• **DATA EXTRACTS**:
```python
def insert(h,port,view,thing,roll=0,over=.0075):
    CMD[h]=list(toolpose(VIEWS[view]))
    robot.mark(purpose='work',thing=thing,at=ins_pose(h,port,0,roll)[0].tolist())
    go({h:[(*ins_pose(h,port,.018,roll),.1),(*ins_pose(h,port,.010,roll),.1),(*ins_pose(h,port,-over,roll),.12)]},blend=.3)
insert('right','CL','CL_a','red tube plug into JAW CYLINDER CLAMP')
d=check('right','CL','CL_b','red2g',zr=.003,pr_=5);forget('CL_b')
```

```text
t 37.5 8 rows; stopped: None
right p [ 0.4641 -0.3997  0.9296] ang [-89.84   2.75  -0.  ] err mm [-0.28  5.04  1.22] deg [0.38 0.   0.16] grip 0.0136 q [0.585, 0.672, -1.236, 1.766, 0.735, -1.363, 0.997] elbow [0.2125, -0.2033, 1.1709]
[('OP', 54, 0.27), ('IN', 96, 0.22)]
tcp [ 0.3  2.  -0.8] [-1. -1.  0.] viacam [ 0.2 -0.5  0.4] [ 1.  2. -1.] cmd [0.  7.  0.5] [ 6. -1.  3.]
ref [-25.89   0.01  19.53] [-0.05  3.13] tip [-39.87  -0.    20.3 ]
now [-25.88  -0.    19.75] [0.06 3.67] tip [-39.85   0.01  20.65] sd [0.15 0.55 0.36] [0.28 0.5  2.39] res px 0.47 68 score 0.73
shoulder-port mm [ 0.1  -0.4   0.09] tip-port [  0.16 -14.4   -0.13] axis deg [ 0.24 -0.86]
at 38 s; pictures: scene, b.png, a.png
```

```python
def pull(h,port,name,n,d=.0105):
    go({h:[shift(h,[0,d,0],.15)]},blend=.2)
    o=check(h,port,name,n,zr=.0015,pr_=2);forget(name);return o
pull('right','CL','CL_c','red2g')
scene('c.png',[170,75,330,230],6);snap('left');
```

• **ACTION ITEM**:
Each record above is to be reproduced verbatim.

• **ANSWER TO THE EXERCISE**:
```python
def insert(h,port,view,thing,roll=0,over=.0075):
    CMD[h]=list(toolpose(VIEWS[view]))
    robot.mark(purpose='work',thing=thing,at=ins_pose(h,port,0,roll)[0].tolist())
    go({h:[(*ins_pose(h,port,.018,roll),.1),(*ins_pose(h,port,.010,roll),.1),(*ins_pose(h,port,-over,roll),.12)]},blend=.3)
insert('right','CL','CL_a','red tube plug into JAW CYLINDER CLAMP')
d=check('right','CL','CL_b','red2g',zr=.003,pr_=5);forget('CL_b')
```

```text
t 37.5 8 rows; stopped: None
right p [ 0.4641 -0.3997  0.9296] ang [-89.84   2.75  -0.  ] err mm [-0.28  5.04  1.22] deg [0.38 0.   0.16] grip 0.0136 q [0.585, 0.672, -1.236, 1.766, 0.735, -1.363, 0.997] elbow [0.2125, -0.2033, 1.1709]
[('OP', 54, 0.27), ('IN', 96, 0.22)]
tcp [ 0.3  2.  -0.8] [-1. -1.  0.] viacam [ 0.2 -0.5  0.4] [ 1.  2. -1.] cmd [0.  7.  0.5] [ 6. -1.  3.]
ref [-25.89   0.01  19.53] [-0.05  3.13] tip [-39.87  -0.    20.3 ]
now [-25.88  -0.    19.75] [0.06 3.67] tip [-39.85   0.01  20.65] sd [0.15 0.55 0.36] [0.28 0.5  2.39] res px 0.47 68 score 0.73
shoulder-port mm [ 0.1  -0.4   0.09] tip-port [  0.16 -14.4   -0.13] axis deg [ 0.24 -0.86]
at 38 s; pictures: scene, b.png, a.png
```

```python
def pull(h,port,name,n,d=.0105):
    go({h:[shift(h,[0,d,0],.15)]},blend=.2)
    o=check(h,port,name,n,zr=.0015,pr_=2);forget(name);return o
pull('right','CL','CL_c','red2g')
scene('c.png',[170,75,330,230],6);snap('left');
```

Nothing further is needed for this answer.